Qual a aparência da Inteligência Artificial?

Qual a aparência da Inteligência Artificial?

/
17 Julho, 2024 /
Imagem criada pelos artistas Anne Fehres e Luke Conroy com o título "Data is a Mirror of Us". A imagem é uma colagem digital com múltiplas camadas onde um elemento se destaca pela sua repetição: o espelho. Entre os diversos espelhos surgem cabos, processadores e figuras humanas, dando corpo a esta ideia de que os nossos dados digitais, utilizados pela IA, são o nosso reflexo.
Anne Fehres and Luke Conroy & AI4Media / Better Images of AI / Data is a Mirror of Us / CC-BY 4.0

Índice do Artigo:

Ao expandir as nossas representações visuais e discursivas da IA, temos a oportunidade de influenciar positivamente como esta tecnologia será integrada e utilizada no futuro, promovendo um desenvolvimento mais ético e sustentável. Todas as respostas à pergunta do título estarão de alguma forma erradas, o importante é pararmos de errar sempre no mesmo sentido.

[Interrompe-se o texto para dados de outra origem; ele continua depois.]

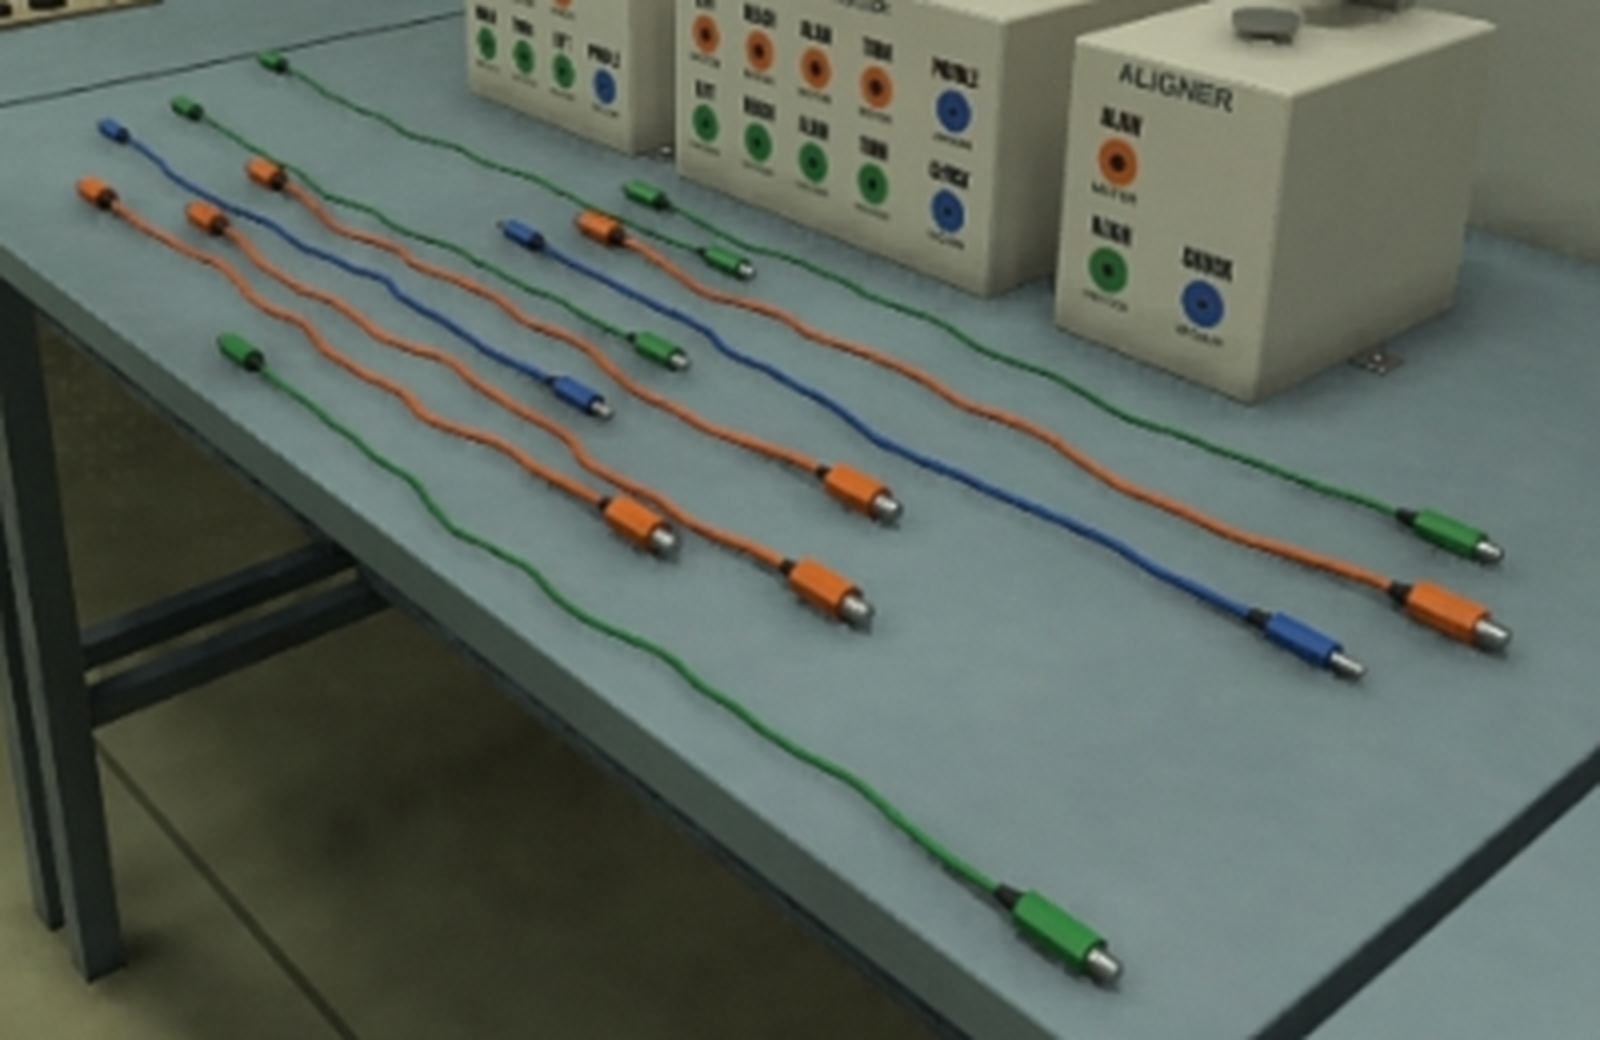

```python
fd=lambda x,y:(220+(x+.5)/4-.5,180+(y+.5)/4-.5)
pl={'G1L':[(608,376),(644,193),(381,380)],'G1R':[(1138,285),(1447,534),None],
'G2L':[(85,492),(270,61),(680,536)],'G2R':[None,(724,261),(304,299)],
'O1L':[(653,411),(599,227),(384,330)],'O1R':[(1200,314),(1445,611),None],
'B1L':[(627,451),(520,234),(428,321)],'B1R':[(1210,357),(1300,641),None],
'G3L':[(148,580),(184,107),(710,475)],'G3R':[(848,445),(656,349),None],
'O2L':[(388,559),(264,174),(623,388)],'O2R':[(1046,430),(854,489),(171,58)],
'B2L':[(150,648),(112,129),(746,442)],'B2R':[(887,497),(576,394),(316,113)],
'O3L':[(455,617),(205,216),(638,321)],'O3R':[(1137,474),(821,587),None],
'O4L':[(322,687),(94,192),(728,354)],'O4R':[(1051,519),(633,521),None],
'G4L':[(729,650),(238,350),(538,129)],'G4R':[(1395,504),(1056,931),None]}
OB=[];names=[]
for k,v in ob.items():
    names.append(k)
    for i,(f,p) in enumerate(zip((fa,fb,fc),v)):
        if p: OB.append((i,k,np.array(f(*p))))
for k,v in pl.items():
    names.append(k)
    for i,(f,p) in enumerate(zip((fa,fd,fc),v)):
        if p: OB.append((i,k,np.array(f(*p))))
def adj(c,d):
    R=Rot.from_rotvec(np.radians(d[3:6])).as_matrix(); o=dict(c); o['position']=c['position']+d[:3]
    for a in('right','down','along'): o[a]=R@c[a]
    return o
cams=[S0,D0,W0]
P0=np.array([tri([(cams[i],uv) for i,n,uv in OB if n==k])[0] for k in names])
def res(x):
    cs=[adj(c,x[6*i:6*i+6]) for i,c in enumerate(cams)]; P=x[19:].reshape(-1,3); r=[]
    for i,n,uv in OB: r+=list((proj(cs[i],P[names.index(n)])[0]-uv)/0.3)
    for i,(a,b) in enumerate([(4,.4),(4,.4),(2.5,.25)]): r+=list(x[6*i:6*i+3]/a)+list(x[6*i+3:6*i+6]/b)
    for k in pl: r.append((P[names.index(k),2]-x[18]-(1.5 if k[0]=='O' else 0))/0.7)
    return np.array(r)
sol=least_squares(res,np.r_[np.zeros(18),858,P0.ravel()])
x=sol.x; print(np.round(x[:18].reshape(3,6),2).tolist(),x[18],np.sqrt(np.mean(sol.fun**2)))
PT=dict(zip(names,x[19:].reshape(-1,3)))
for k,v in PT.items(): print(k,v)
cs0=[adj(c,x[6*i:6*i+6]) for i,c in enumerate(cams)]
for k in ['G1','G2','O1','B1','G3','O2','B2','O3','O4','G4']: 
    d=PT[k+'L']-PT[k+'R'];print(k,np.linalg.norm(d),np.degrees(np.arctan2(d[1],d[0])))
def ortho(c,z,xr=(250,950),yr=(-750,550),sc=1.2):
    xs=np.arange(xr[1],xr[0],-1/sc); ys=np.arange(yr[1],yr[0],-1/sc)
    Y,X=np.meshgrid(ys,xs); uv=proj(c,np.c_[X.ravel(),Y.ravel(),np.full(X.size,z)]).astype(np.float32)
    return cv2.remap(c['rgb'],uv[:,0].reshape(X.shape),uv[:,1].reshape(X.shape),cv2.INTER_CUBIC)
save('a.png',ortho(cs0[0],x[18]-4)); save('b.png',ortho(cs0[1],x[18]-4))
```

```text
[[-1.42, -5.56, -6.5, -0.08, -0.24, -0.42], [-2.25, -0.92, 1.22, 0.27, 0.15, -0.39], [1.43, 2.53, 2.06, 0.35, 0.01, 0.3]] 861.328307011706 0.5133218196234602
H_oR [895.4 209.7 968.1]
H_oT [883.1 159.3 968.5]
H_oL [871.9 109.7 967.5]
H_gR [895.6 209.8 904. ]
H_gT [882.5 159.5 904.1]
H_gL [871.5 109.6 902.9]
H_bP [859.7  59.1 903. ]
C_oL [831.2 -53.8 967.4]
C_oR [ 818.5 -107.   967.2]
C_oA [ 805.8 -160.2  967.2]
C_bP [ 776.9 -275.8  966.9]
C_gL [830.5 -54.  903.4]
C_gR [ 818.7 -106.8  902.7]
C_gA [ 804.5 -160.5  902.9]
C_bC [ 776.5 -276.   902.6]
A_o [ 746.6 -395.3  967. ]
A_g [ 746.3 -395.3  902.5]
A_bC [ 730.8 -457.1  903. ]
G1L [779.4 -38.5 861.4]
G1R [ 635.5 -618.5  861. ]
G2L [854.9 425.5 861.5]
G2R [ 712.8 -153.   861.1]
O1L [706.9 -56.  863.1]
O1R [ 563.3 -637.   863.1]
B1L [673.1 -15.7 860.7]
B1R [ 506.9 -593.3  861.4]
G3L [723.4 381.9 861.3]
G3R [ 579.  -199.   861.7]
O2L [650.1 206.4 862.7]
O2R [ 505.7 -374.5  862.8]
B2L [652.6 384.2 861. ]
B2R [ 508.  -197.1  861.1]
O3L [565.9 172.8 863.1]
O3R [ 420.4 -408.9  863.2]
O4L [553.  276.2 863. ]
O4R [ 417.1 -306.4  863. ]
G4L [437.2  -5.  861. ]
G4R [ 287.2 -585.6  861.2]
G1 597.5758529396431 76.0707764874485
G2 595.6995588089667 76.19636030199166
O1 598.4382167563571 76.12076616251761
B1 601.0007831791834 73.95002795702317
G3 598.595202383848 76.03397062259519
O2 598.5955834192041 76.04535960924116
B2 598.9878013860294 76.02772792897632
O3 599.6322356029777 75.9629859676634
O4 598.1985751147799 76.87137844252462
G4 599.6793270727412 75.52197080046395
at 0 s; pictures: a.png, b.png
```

Se procurarmos uma resposta para a pergunta de título deste artigo numa pesquisa rápida no Google com as palavras “Inteligência Artificial”, os primeiros resultados do separador “imagens” mostram: um humanóide com ar pensativo, um cérebro em neon, um processador em forma de cérebro, uma rede de conexões a pairar sobre o teclado ou umas mãos humanas e uma mão robótica. Se utilizarmos um modelo de geração de imagem para nos dar resposta à mesma questão, as quatro opções em resposta ao prompt misturam todos estes elementos. 

Captura de ecrã do Microsoft Designer em resposta ao prompt “Artificial Intelligence”

Se quisermos perder mais uns minutos, formos ao motor de busca e alternarmos para o separador “notícias”, as reminiscências de um dos quatro truques de representação da IA surgem de imediato. E se pensarmos nas grandes obras culturais que alteraram a percepção colectiva sobre a tecnologia, podemos estabelecer um espectro desde as temíveis aplicações ao estilo Skynet, de Terminator, e Hal9000, 2001:Odisseia no Espaço (interfaces desprovidos de grande materialidade mas equipados com grandes planos) até Her (a voz de Scarlett Johansson ao serviço de um homem só).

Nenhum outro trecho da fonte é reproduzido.